Since $g_k(\xi):= f_k(p_k + r_ku_k\xi), $ where $\xi\in \mathbb{C}$ satisfies $p_k+ r_ku_k\xi\in D$, converges uniformly on compact subsets of $\mathbb{C}$ to a nonconstant holomorphic mapping g, we have

$ g_k(\xi):= f_k(p_k + r_ku_k\xi)(k \geq k_0) $

that converges to $g$ uniformly on $\{\xi \in \mathbb{C}; \mid\xi\mid \leq1\}$.

Therefore, there exists a compact subset $K_1\subset\{\xi \in \mathbb{C}; \mid\xi\mid \leq1\}$, such that every $g_k(\xi):= f_k(p_k + r_ku_k\xi)(k \geq k_0)$ has a reduced representation

$ \tilde{g}_k(\xi) = (g_{0k}(\xi), g_{1k}(\xi), \cdots, g_{nk}(\xi)) $

on $K_1$ and $g_k(\xi)$ converges to $g(\xi)$ uniformly on $K_1$ as $k\rightarrow\infty$.

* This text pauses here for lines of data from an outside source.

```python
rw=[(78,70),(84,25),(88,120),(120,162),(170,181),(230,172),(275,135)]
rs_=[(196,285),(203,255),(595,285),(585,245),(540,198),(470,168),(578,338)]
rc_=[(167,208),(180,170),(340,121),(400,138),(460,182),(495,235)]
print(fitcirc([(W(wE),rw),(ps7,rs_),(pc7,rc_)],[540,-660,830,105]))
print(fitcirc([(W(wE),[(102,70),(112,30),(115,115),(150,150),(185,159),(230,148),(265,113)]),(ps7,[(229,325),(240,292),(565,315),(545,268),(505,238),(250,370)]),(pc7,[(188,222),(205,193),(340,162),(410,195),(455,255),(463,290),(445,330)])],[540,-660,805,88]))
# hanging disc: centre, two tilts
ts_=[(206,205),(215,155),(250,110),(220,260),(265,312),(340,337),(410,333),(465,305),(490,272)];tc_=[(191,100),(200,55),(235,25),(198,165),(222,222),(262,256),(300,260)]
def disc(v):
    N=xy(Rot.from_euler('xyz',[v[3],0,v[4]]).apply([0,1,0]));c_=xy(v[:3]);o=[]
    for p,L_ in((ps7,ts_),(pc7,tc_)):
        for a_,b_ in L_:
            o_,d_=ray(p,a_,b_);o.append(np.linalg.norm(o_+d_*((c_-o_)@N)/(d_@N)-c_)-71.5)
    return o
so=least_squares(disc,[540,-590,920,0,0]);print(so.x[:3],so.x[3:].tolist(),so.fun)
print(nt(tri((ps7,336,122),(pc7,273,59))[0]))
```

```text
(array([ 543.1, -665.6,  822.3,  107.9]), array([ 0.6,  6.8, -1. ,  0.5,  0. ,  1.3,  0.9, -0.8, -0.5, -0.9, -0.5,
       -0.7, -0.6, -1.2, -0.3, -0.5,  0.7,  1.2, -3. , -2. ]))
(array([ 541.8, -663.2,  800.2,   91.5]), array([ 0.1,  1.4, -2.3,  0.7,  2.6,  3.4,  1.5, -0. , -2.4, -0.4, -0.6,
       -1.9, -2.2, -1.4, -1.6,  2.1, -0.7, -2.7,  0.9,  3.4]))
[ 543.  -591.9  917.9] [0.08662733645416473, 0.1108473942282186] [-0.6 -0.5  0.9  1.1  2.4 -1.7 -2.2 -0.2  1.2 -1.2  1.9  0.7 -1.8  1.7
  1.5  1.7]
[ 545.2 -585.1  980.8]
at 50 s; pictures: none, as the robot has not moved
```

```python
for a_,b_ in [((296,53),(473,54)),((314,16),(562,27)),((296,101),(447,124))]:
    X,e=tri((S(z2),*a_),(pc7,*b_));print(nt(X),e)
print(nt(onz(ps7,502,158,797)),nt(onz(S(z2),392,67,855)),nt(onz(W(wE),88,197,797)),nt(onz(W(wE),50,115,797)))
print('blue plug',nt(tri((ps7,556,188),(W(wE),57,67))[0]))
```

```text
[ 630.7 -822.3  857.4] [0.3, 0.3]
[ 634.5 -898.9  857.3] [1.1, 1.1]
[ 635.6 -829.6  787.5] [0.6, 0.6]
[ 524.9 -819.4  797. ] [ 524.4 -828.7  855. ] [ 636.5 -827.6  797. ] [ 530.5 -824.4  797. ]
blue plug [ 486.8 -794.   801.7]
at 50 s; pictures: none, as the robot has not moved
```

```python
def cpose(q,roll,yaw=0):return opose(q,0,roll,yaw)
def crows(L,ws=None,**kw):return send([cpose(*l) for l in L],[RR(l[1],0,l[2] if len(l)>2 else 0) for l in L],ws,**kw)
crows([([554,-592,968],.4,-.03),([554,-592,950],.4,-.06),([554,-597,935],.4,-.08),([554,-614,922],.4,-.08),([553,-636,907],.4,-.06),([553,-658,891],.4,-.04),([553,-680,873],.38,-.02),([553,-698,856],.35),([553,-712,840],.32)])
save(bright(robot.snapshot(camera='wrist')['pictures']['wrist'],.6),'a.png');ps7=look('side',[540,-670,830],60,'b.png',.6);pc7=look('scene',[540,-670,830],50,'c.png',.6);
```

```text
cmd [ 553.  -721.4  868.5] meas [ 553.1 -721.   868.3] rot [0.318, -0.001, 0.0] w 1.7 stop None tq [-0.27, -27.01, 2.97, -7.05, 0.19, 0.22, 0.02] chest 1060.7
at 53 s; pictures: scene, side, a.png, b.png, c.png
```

By the assumption of Theorem 2.1, we have $(P(g_{0k}, g_{1k}): P(g_{1k}, g_{2k}): \cdots: P(g_{n-1k}, g_{nk}))$ $(k \geq k_0)$ is constant on $K_1$. Hence $(P(g_0, g_1): P(g_1, g_2): \cdots: P(g_{n-1}, g_n))$ is constant on $K_1$, and thus $(P(g_0, g_1): P(g_1, g_2): \cdots: P(g_{n-1}, g_n))$ is constant on $\mathbb{C}$.

For the case at least two of $P(g_0, g_1), \ P(g_1, g_2), \ \cdots, \ P(g_{n-1}, g_n)$ is not identically equal to zero, by Theorem E, $g$ must be a constant holomorphic mapping of $\mathbb{C}$ into $P^n(\mathbb{C})$. For the other case, it is easy to see that $g$ also is a constant mapping.

Therefore, this is a contradiction. The proof of Theorem 2.1 is completed.

Proof of Theorem 2.2  Suppose that F is not a normal family on $D$. According to the proof of Theorem 2.1, $g_k(\xi):= f_k(p_k + r_ku_k\xi)(k \geq k_0)$ has a reduced representation

$ \tilde{g}_k(\xi) = (g_{0k}(\xi), g_{1k}(\xi), \cdots, g_{nk}(\xi)) $

on $K_1$ and $g_k(\xi)$ converges to $g(\xi)$ uniformly on $K_1$ as $k\rightarrow\infty$.

On the other hand, $P_n(g_{0k}, g_{1k}, \cdots, g_{nk})= \alpha^{d^n}$ on $K_1$, where $\alpha$ is an entire function.

Thus $P_n(g_0, g_1, \cdots, g_n)= \alpha^{d^n}$ on $K_1$, hence $P_n(g_0, g_1, \cdots, g_n)= \alpha^{d^n}$ on $\mathbb{C}$.

Case 1   $\alpha$ is identically equal to zero. Using Theorem F, $g$ must be a constant holomorphic mapping of $\mathbb{C}$ into $P^n(\mathbb{C})$, a contradiction.

Case 2   $\alpha$ is not identically equal to zero. By Theorem G, $g$ must be a constant holomorphic mapping of $\mathbb{C}$ into $P^n(\mathbb{C})$, a contradiction.

Thus, $g$ is a constant. This is a contradiction. Theorem 2.2 is proved.